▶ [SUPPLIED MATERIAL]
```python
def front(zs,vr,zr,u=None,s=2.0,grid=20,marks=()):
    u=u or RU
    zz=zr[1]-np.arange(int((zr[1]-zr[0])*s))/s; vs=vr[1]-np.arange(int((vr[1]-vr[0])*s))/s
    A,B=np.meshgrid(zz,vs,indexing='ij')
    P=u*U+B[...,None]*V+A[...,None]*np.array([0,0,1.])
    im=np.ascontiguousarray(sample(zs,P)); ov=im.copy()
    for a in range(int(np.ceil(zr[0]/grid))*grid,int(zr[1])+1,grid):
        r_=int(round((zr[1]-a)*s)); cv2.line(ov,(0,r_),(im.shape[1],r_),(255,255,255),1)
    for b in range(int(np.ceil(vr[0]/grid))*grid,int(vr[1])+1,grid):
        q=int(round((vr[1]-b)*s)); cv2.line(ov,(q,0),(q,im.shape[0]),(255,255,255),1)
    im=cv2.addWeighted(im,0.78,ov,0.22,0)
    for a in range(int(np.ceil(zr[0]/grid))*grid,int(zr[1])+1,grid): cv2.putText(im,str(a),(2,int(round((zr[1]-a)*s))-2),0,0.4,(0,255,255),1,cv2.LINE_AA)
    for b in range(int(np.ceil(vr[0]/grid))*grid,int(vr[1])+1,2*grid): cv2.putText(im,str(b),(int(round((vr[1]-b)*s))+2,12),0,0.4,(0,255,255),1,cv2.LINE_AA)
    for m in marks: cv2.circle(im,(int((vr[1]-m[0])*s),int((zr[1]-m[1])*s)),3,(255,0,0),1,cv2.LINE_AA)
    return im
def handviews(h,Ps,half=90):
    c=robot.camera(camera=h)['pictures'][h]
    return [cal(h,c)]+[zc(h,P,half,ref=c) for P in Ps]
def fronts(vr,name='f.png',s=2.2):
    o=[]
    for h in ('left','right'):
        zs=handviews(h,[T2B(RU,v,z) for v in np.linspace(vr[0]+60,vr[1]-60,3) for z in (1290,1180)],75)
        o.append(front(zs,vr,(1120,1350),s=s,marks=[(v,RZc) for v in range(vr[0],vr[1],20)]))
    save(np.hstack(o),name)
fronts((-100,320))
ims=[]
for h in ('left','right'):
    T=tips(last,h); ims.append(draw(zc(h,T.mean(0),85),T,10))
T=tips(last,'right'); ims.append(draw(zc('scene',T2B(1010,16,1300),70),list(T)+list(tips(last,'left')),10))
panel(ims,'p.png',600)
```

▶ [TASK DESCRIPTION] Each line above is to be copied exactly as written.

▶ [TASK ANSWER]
```python
def front(zs,vr,zr,u=None,s=2.0,grid=20,marks=()):
    u=u or RU
    zz=zr[1]-np.arange(int((zr[1]-zr[0])*s))/s; vs=vr[1]-np.arange(int((vr[1]-vr[0])*s))/s
    A,B=np.meshgrid(zz,vs,indexing='ij')
    P=u*U+B[...,None]*V+A[...,None]*np.array([0,0,1.])
    im=np.ascontiguousarray(sample(zs,P)); ov=im.copy()
    for a in range(int(np.ceil(zr[0]/grid))*grid,int(zr[1])+1,grid):
        r_=int(round((zr[1]-a)*s)); cv2.line(ov,(0,r_),(im.shape[1],r_),(255,255,255),1)
    for b in range(int(np.ceil(vr[0]/grid))*grid,int(vr[1])+1,grid):
        q=int(round((vr[1]-b)*s)); cv2.line(ov,(q,0),(q,im.shape[0]),(255,255,255),1)
    im=cv2.addWeighted(im,0.78,ov,0.22,0)
    for a in range(int(np.ceil(zr[0]/grid))*grid,int(zr[1])+1,grid): cv2.putText(im,str(a),(2,int(round((zr[1]-a)*s))-2),0,0.4,(0,255,255),1,cv2.LINE_AA)
    for b in range(int(np.ceil(vr[0]/grid))*grid,int(vr[1])+1,2*grid): cv2.putText(im,str(b),(int(round((vr[1]-b)*s))+2,12),0,0.4,(0,255,255),1,cv2.LINE_AA)
    for m in marks: cv2.circle(im,(int((vr[1]-m[0])*s),int((zr[1]-m[1])*s)),3,(255,0,0),1,cv2.LINE_AA)
    return im
def handviews(h,Ps,half=90):
    c=robot.camera(camera=h)['pictures'][h]
    return [cal(h,c)]+[zc(h,P,half,ref=c) for P in Ps]
def fronts(vr,name='f.png',s=2.2):
    o=[]
    for h in ('left','right'):
        zs=handviews(h,[T2B(RU,v,z) for v in np.linspace(vr[0]+60,vr[1]-60,3) for z in (1290,1180)],75)
        o.append(front(zs,vr,(1120,1350),s=s,marks=[(v,RZc) for v in range(vr[0],vr[1],20)]))
    save(np.hstack(o),name)
fronts((-100,320))
ims=[]
for h in ('left','right'):
    T=tips(last,h); ims.append(draw(zc(h,T.mean(0),85),T,10))
T=tips(last,'right'); ims.append(draw(zc('scene',T2B(1010,16,1300),70),list(T)+list(tips(last,'left')),10))
panel(ims,'p.png',600)
```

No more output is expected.